Verbatim from Week 1 of the 3-Day Bench Press Focus template · loads, rotation rules, and reset protocol in the PDF

VI. About the coach

Programmed by Andy Baker.

Andy Baker, coach and author, on the gym floor at Baker Personal Training, Kingwood, Texas. Coach · 2005 — Now

Twenty years of coaching intermediate-to-advanced lifters, IPF-level clients, and garage lifters who don't miss training days.

Andy has been coaching since 2005 and running Baker Personal Training in Kingwood, TX since 2007. His clients range from Masters powerlifters at the IPF World level to lifters in their 60s training out of one-car garages. The programs on this site are the same ones he writes for paying clients.

No gimmicks. No hype. Just programs that work.

Co-author Practical Programming for Strength Training With Mark Rippetoe
Co-author The Barbell Prescription With Dr. Jonathon Sullivan
The Anchor

When you finish
the cycle, what then?

The Baker Barbell Club is the recurring side of the same coaching practice. New programming every week, written by Andy, delivered Sunday. 400+ members. $27 a month. Cancel any time.

IX. Before you buy

Common questions.

How is it delivered?

You will get an email with a download link to the PDF after checkout. Save it to your phone, your laptop, or print it. There is no login, no app, and no expiring access.
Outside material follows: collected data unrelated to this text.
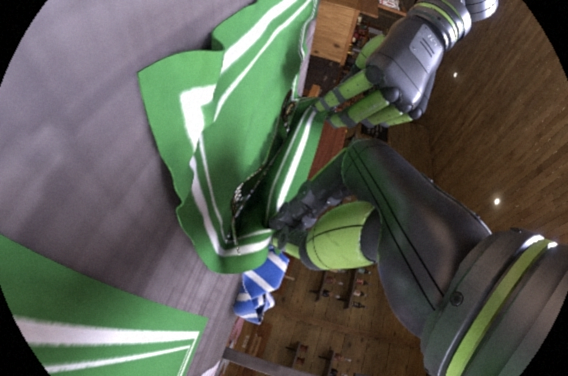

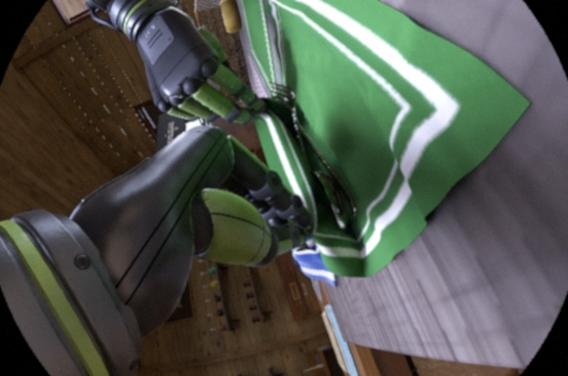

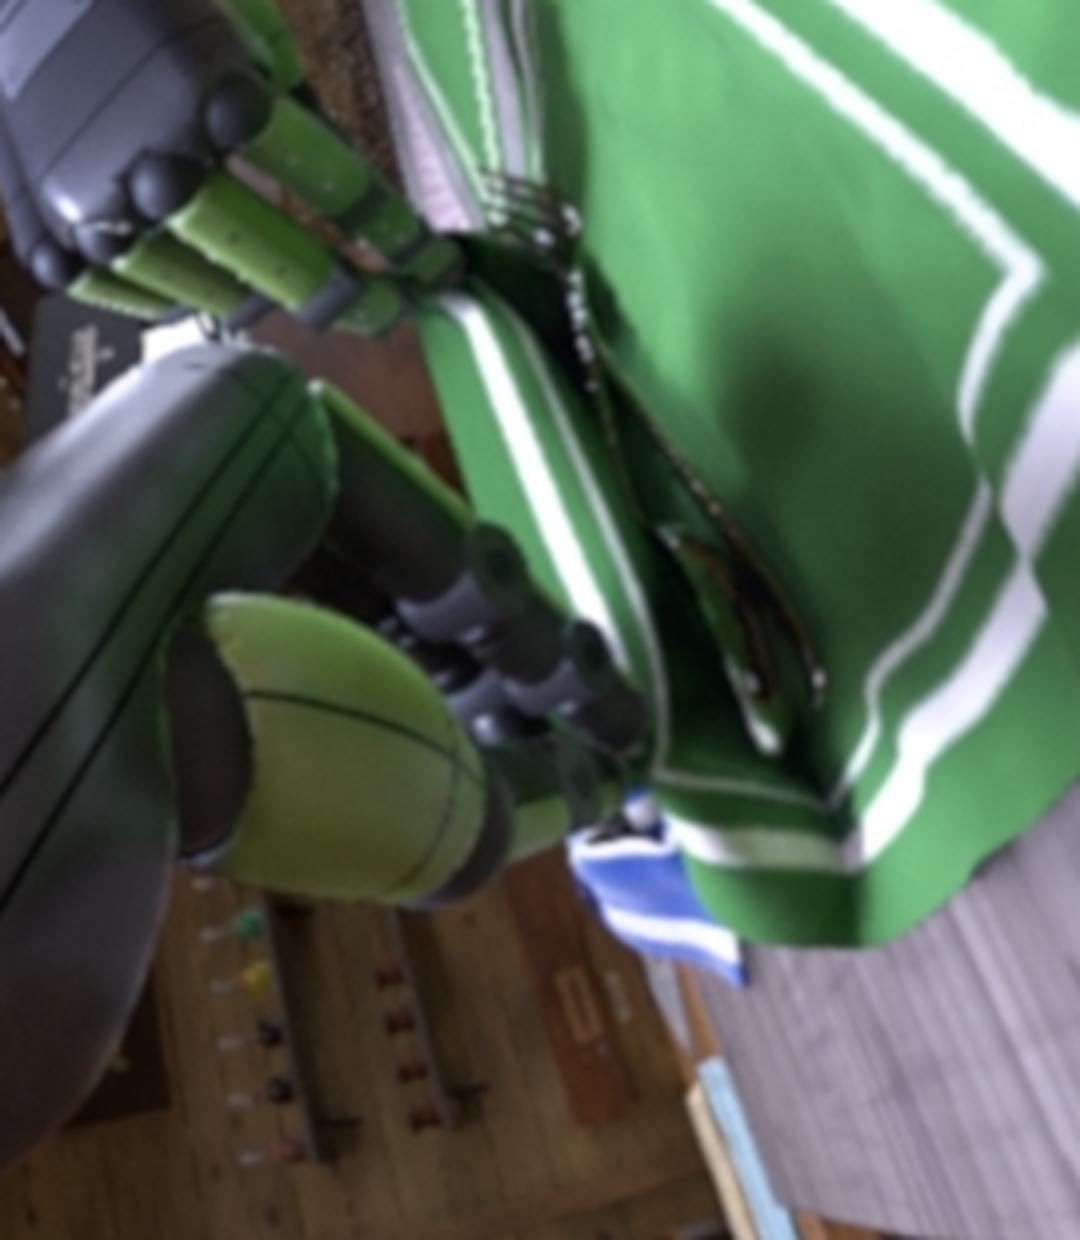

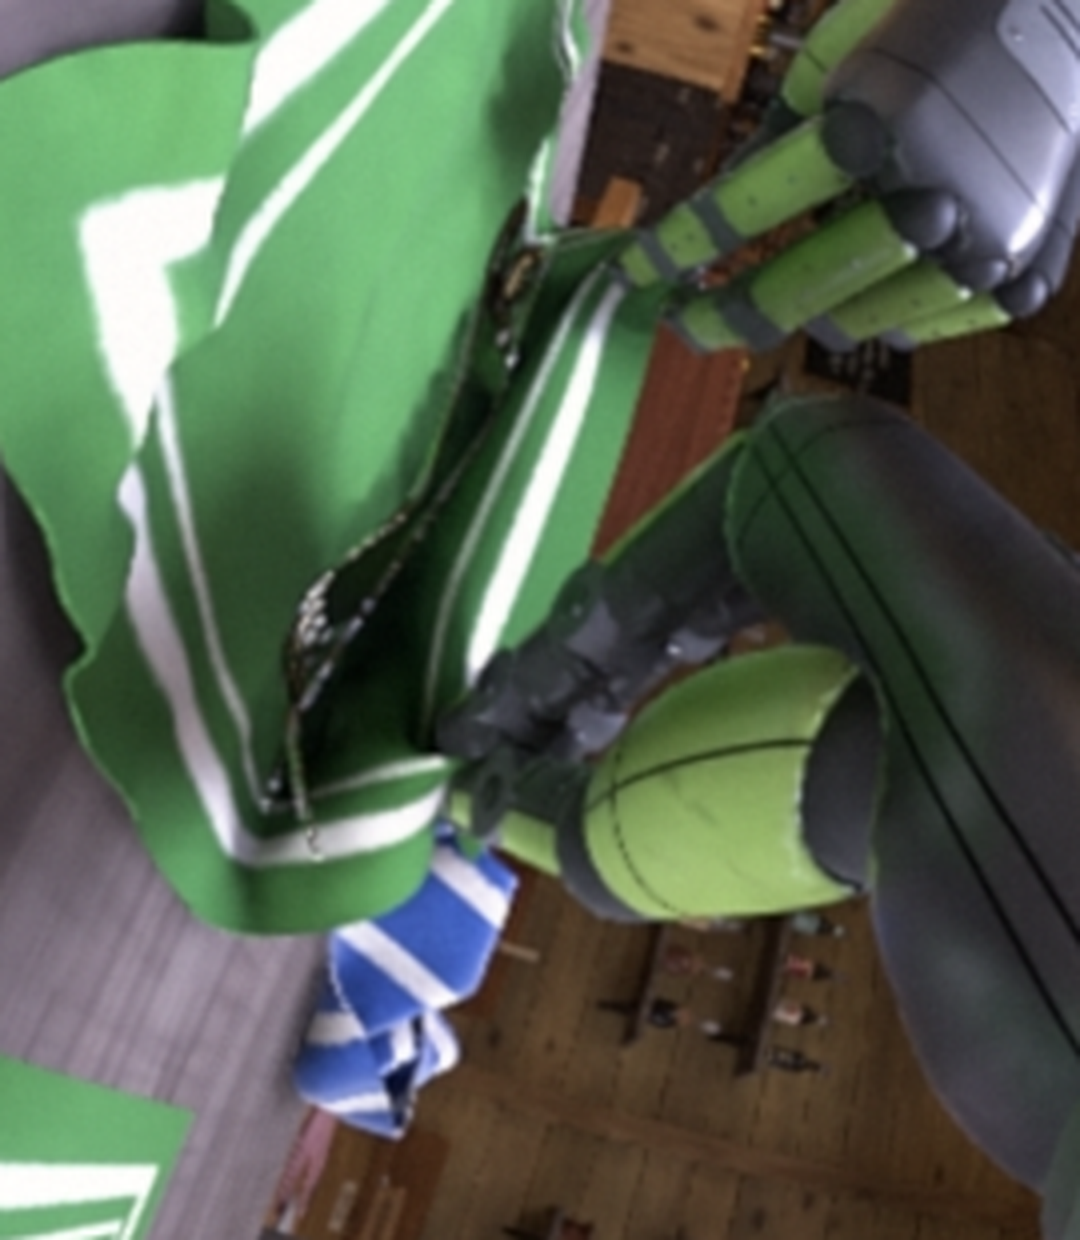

Do I need a tested 1RM to start?

Ideally, yes. The PDF walks you through taking a heavy single on Squat, Bench or Press, and Deadlift the Friday before you start. If you can't test, you can back into starting numbers from a recent 5RM (about 85% of 1RM) or 3×5 max (about 80%). Coming in a shade light is better than a shade heavy.

Can I run this in a garage gym?

Yes. Rack, barbell, bench, and plates are all you need for the main work. A sled and a glute-ham or back-extension help with the GPP and conditioning slots, but the PDF lists substitutes.

Can I run this on 4 days a week instead of 3?

Yes. The PDF includes a 4-day split: Monday Bench Intensity + Press Volume, Tuesday Squat Intensity + Deadlift Intensity, Thursday Bench Volume + Dips + Chins, Friday Squat Volume + Stiff Leg Deadlifts. All percentages and sets/reps stay the same.

When do I take a deload?

As needed. Most lifters get 6–12 weeks of training in before they need one. The PDF includes a full deload week template: 3×5 across the board on Monday and Wednesday at moderate loads, light triples on Friday.

What if a lift gets stuck?

If you're stagnant, it's usually a volume issue. Bump Volume Day loads 10 lbs between cycles instead of 5, or add 1–2 back-off sets on Intensity Day. If you're regressing, it's usually overtraining that lift. Drop volume or loading slightly. Both protocols are in the PDF.

How does this compare to the Club?

This program is a self-contained cycle that you own. The Baker Barbell Club is ongoing programming, written fresh every week, delivered Sunday. Many members run a PDF cycle while subscribed and use the Club for what to do next.